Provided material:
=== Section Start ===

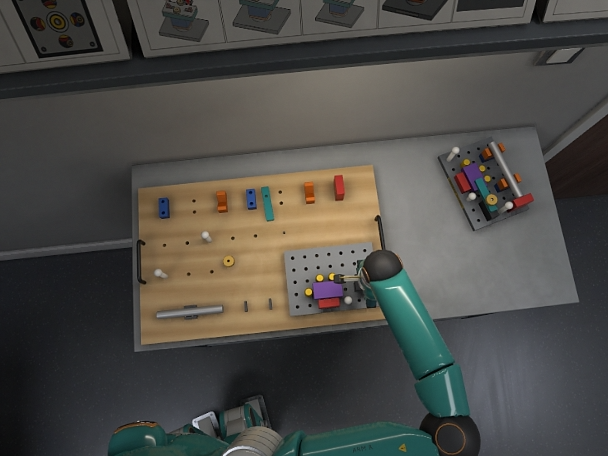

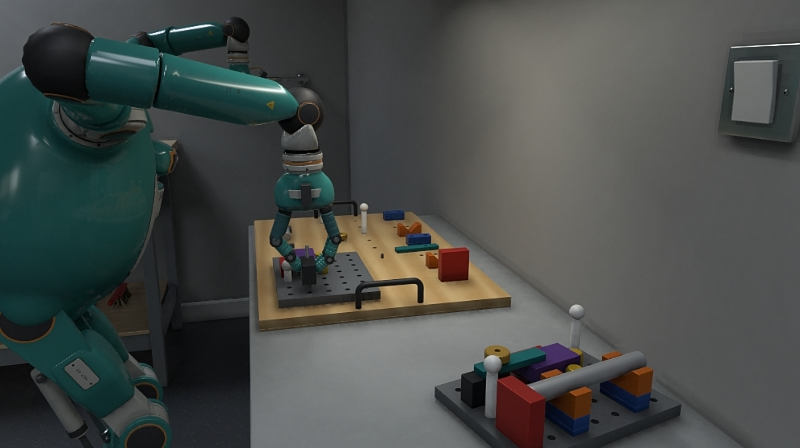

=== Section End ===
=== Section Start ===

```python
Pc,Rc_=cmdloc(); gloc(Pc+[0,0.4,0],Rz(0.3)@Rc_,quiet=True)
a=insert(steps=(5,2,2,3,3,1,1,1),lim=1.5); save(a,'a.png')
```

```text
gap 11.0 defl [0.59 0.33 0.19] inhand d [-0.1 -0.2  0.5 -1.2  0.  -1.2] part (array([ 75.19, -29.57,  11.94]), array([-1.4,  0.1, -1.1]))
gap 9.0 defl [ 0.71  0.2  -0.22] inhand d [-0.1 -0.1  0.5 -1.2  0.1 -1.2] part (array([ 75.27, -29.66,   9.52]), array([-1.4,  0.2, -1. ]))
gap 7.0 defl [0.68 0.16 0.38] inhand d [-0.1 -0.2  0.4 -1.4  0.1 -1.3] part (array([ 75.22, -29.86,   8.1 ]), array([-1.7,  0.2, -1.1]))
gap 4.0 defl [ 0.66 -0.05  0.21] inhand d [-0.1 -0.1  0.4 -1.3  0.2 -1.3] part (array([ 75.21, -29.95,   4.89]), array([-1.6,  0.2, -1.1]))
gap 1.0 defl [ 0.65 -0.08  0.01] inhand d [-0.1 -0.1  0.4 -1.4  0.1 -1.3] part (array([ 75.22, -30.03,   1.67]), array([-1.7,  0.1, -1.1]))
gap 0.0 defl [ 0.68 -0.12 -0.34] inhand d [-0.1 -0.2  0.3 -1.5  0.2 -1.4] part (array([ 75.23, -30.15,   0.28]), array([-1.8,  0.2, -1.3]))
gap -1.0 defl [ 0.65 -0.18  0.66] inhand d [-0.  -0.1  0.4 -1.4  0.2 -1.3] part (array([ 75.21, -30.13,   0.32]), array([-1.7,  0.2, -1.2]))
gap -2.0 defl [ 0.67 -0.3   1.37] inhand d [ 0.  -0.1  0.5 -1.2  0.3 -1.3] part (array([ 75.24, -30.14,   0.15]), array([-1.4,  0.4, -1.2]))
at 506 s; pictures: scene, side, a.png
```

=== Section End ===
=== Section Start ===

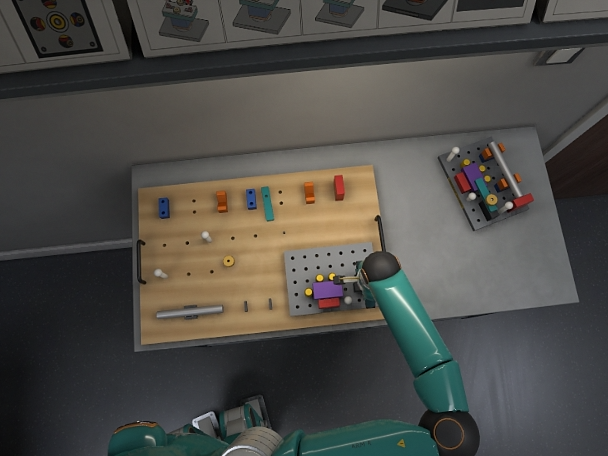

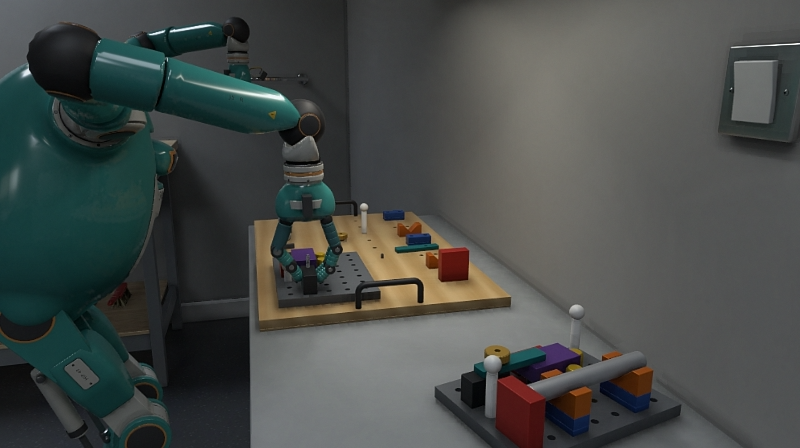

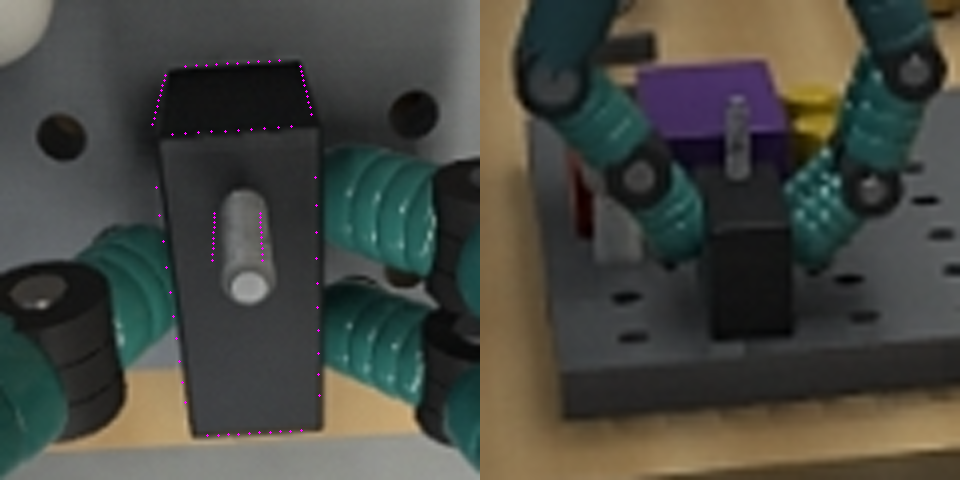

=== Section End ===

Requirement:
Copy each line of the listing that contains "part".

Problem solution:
gap 11.0 defl [0.59 0.33 0.19] inhand d [-0.1 -0.2  0.5 -1.2  0.  -1.2] part (array([ 75.19, -29.57,  11.94]), array([-1.4,  0.1, -1.1]))
gap 9.0 defl [ 0.71  0.2  -0.22] inhand d [-0.1 -0.1  0.5 -1.2  0.1 -1.2] part (array([ 75.27, -29.66,   9.52]), array([-1.4,  0.2, -1. ]))
gap 7.0 defl [0.68 0.16 0.38] inhand d [-0.1 -0.2  0.4 -1.4  0.1 -1.3] part (array([ 75.22, -29.86,   8.1 ]), array([-1.7,  0.2, -1.1]))
gap 4.0 defl [ 0.66 -0.05  0.21] inhand d [-0.1 -0.1  0.4 -1.3  0.2 -1.3] part (array([ 75.21, -29.95,   4.89]), array([-1.6,  0.2, -1.1]))
gap 1.0 defl [ 0.65 -0.08  0.01] inhand d [-0.1 -0.1  0.4 -1.4  0.1 -1.3] part (array([ 75.22, -30.03,   1.67]), array([-1.7,  0.1, -1.1]))
gap 0.0 defl [ 0.68 -0.12 -0.34] inhand d [-0.1 -0.2  0.3 -1.5  0.2 -1.4] part (array([ 75.23, -30.15,   0.28]), array([-1.8,  0.2, -1.3]))
gap -1.0 defl [ 0.65 -0.18  0.66] inhand d [-0.  -0.1  0.4 -1.4  0.2 -1.3] part (array([ 75.21, -30.13,   0.32]), array([-1.7,  0.2, -1.2]))
gap -2.0 defl [ 0.67 -0.3   1.37] inhand d [ 0.  -0.1  0.5 -1.2  0.3 -1.3] part (array([ 75.24, -30.14,   0.15]), array([-1.4,  0.4, -1.2]))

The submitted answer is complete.